Hedvig is a language coach, linguist and freelance researcher. Her mission is to change the way we in the UK talk about language learning. She’s passionate about diversity, learning, psychology, and technology.

Make room for failure, then make progress

Make room for failure, then make progress

If failure were a person, how would you greet them? Would you avoid them, would you ask them to go bother someone else, or would you treat them like a friend?

I would go up to them and give them a big hug of thanks.

Why? I recently found myself knee-deep in uncharted territory, facing the possibility of failure. More specifically, I faced the possibility of letting people down and damaging my relatively new reputation as a language coach.

I returned last week from Budapest, where my colleague Krisztina Fekete and I ran workshops that helped participants become better language learners. Sessions included an introduction to how the brain learns, learning style diagnostics, a motivation and planning workshop, and a discussion around what prevents language learners from making real progress.

Krisztina Fekete sharing the professional benefits of foreign language learning.

Krisztina Fekete sharing the professional benefits of foreign language learning.

To Krisztina and me, these workshops were an experiment, our shared brain child, and a Big Deal. The same idea had come to us both separately earlier this year, and when through serendipity we met in Bratislava in May, our shared enthusiasm was undeniable: We both wanted to create opportunities for people to explore non-traditional ways of learning languages.

In the face of uncertainty

Of course, there were a lot of unknowns. Krisztina and I had just met, and naturally had never worked together.

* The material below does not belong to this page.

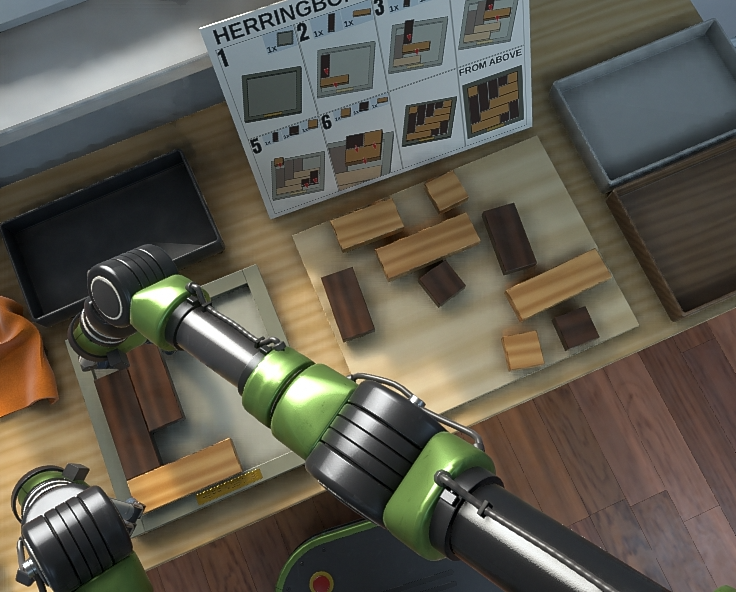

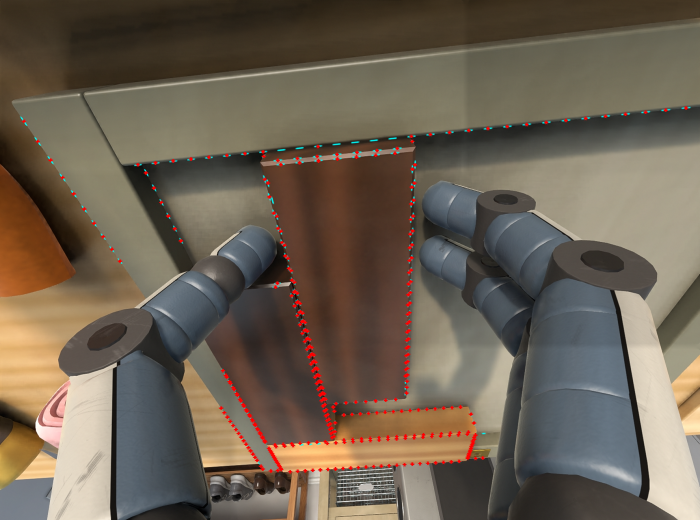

I heard from people who had taken her Hungarian crash course that she was an engaging teacher with an unconventional style, and we shared the same ambition, so this was our starting point. My impression of her was someone professional, curious, knowledgeable and driven. But was I up to the challenge? Who was I, a relative novice in the language learning industry, to put together a “Language Bath”?

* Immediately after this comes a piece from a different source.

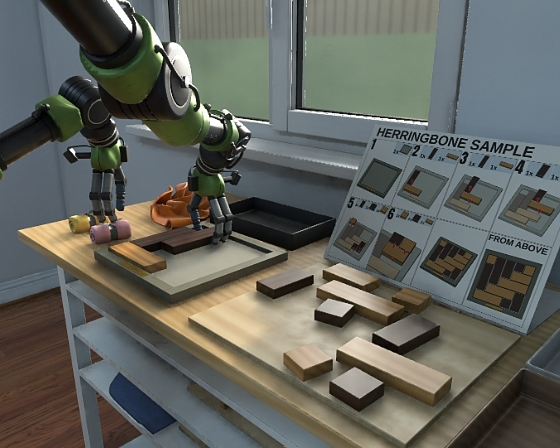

In design and innovation projects, uncertainty is the norm, and failures are a part of success. I’m usually comfortable with this approach from my past in marketing, design and the startup-founded vyn. But for the first time in my life, this potential failure felt deeply personal, because it had been my idea from the beginning. I’d never wanted something to go well this badly.

Fast forward to two weeks ago, everything is planned and ready, yet my nerves are building. I worry about all the things that could go wrong. I think about any sceptical questions and comments from family and friends - what if they're right? I don't sleep well and I keep waking up to write down little ideas or tweaks. I worry about worrying: What if my nervousness just keeps increasing until I'm just a mumbling mess by the time the workshops come around?

I realise I need to shift my focus onto the bigger picture. Friday 4th October, I write about this nervousness in my diary. I try to imagine the long-term effects of this workshop if it goes terribly. Chances are, even if it’s a fiasco, if participants get bored or confused, or if no one shows up, even if we get terrible feedback, chances are nothing will happen. In 5 years, at worst, the failure will be a boring blip in a series of much more meaningful events. At best, it will be a learning experience.

I believe it was this writing process that helped me find a sense of serenity in the final days before the first workshop. The morning of the first session, as I was waiting for the Hev train on our way into Budapest, I realised that even if we fail, I'll be happy. We'll be fine. And that's when my nerves disappeared.

Accepting failure in language learning

A wonderful side-effect of learning a foreign language is that mistakes are an integral part of making progress. If you're not making mistakes, you're not using the language creatively. You're not testing the boundaries of the language. If you find the peace of mind to welcome mistakes, you're also lowering your stress levels (likely reducing both cortisol levels and amygdala activity), which helps you think more clearly. In other words, by accepting mistakes you are probably less likely to make them.

I believe this held true during the Language Bath workshops, too. When the time came, I didn't feel nervous at all, and I was more present and alert as a result. Based on the feedback from participants, it must have showed.

Participants got curious about the brain as they found their learning styles.

Participants got curious about the brain as they found their learning styles.

Making time for the big picture

I’m glad I took the time to do some journaling and realise the bigger picture, taking my focus away from the little details that had started to stress me out. In the long term, failure is a friend and should be treated as such.

Looking forward, what mistakes will you embrace?